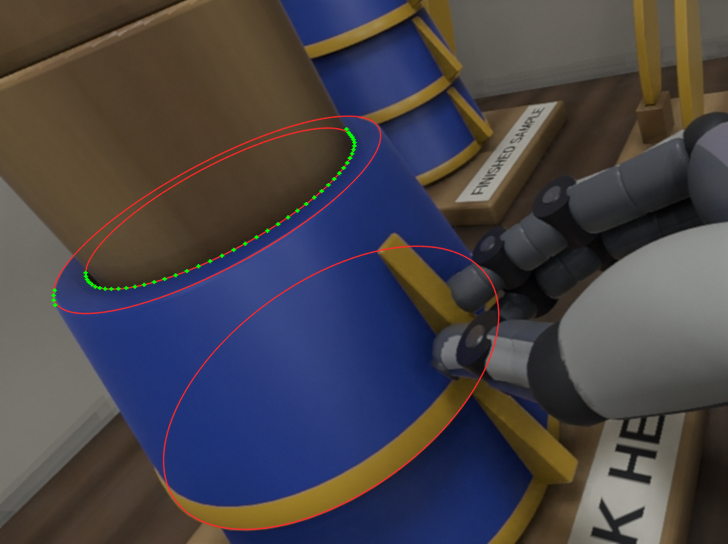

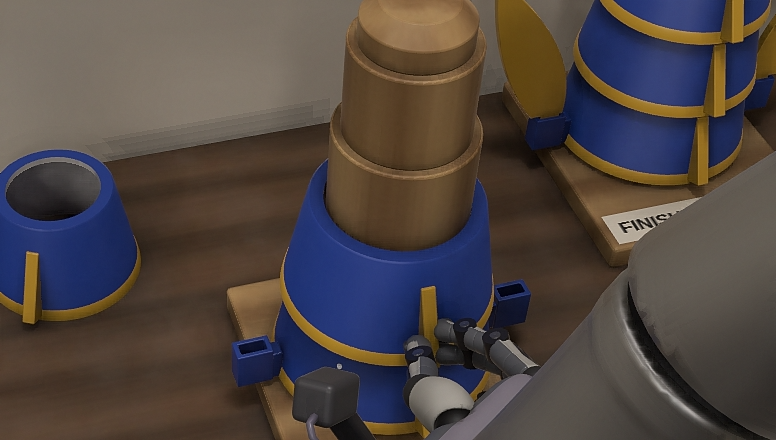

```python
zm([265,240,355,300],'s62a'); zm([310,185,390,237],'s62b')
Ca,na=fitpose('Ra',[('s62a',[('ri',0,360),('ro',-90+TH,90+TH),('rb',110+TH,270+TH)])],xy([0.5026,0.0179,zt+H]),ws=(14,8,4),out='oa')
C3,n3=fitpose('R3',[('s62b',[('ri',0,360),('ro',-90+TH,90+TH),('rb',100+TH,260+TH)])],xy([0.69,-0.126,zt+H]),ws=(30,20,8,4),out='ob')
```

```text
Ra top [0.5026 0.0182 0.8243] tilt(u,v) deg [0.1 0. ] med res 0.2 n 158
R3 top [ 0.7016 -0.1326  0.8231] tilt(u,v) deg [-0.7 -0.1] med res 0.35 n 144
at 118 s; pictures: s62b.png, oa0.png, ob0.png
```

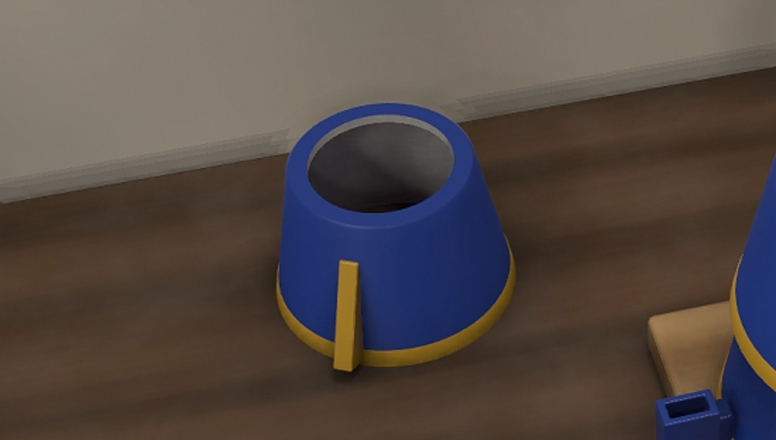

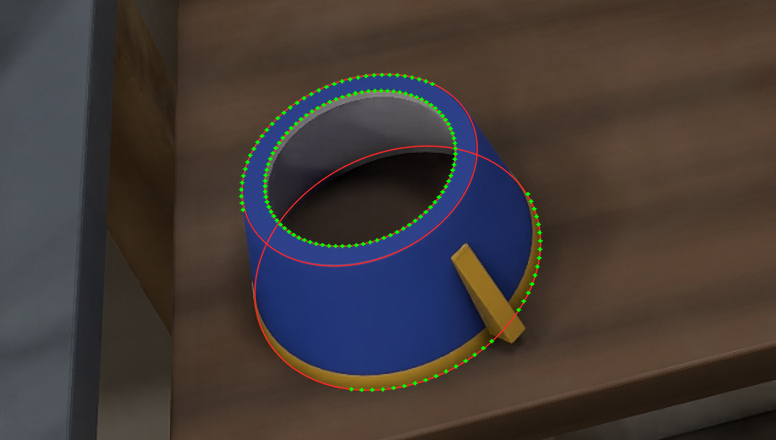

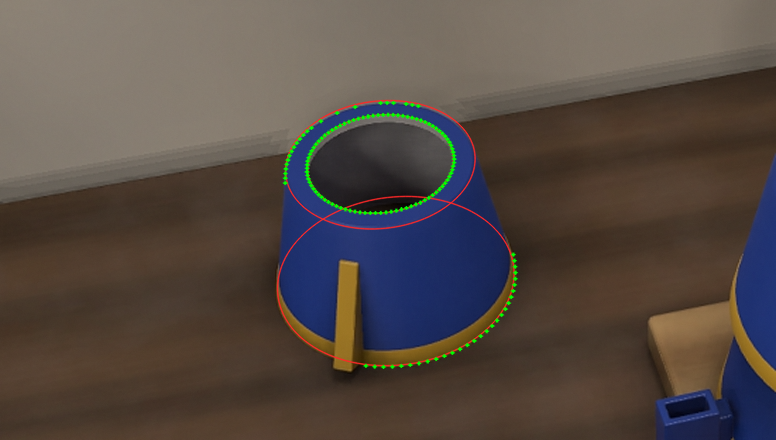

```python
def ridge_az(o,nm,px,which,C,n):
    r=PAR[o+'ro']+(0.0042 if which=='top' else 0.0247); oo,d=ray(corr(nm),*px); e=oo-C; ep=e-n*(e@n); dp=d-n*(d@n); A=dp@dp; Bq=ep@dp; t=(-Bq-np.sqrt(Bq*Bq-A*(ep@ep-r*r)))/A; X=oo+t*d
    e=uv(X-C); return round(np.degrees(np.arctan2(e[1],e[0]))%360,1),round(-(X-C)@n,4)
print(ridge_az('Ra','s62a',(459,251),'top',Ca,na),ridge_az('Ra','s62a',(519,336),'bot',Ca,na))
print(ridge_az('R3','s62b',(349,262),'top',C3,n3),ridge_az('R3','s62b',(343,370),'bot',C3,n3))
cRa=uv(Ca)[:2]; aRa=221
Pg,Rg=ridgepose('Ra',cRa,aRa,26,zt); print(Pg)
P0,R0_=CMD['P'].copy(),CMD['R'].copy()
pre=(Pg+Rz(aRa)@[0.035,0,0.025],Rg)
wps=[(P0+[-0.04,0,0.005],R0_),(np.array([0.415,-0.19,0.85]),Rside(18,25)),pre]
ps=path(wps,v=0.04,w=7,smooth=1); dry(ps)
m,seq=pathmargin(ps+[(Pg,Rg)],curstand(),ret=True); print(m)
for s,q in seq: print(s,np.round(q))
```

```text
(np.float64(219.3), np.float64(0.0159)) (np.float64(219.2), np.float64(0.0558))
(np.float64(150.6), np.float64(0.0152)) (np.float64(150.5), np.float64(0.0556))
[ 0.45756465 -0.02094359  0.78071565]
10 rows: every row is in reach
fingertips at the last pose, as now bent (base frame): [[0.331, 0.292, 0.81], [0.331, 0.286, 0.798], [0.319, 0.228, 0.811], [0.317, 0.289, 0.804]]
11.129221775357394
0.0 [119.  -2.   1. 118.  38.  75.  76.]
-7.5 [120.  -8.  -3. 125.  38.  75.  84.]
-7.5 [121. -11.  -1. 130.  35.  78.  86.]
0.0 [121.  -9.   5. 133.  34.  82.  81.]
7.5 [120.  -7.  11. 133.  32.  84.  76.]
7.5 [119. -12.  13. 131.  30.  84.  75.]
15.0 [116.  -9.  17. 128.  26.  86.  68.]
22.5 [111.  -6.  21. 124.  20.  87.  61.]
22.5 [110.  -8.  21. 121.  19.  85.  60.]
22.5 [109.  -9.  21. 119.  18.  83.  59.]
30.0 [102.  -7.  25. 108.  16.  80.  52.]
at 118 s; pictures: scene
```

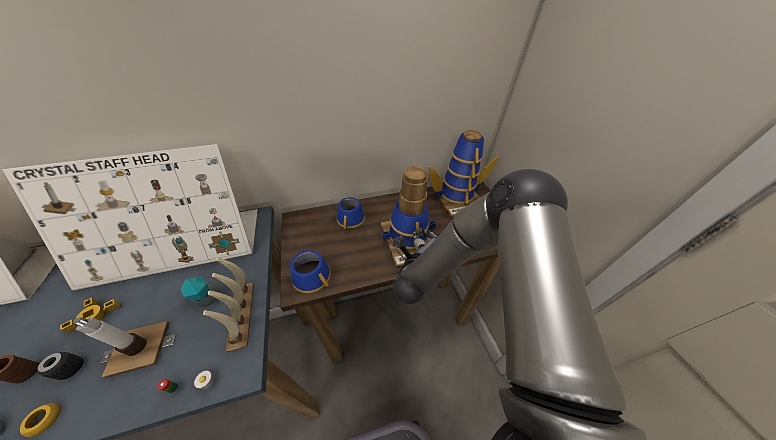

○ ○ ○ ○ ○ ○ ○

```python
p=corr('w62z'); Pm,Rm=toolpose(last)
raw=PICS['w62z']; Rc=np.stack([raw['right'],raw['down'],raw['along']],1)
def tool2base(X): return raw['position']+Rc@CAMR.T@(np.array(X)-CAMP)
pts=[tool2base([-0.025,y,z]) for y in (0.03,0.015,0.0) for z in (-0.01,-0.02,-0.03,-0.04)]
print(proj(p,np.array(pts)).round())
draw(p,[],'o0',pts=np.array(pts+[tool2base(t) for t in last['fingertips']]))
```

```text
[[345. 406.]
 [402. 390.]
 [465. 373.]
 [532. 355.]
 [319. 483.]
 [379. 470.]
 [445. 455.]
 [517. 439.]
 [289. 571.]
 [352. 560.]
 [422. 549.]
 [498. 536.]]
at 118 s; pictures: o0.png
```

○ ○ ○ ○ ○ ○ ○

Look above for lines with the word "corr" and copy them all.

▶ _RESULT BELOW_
    r=PAR[o+'ro']+(0.0042 if which=='top' else 0.0247); oo,d=ray(corr(nm),*px); e=oo-C; ep=e-n*(e@n); dp=d-n*(d@n); A=dp@dp; Bq=ep@dp; t=(-Bq-np.sqrt(Bq*Bq-A*(ep@ep-r*r)))/A; X=oo+t*d
p=corr('w62z'); Pm,Rm=toolpose(last)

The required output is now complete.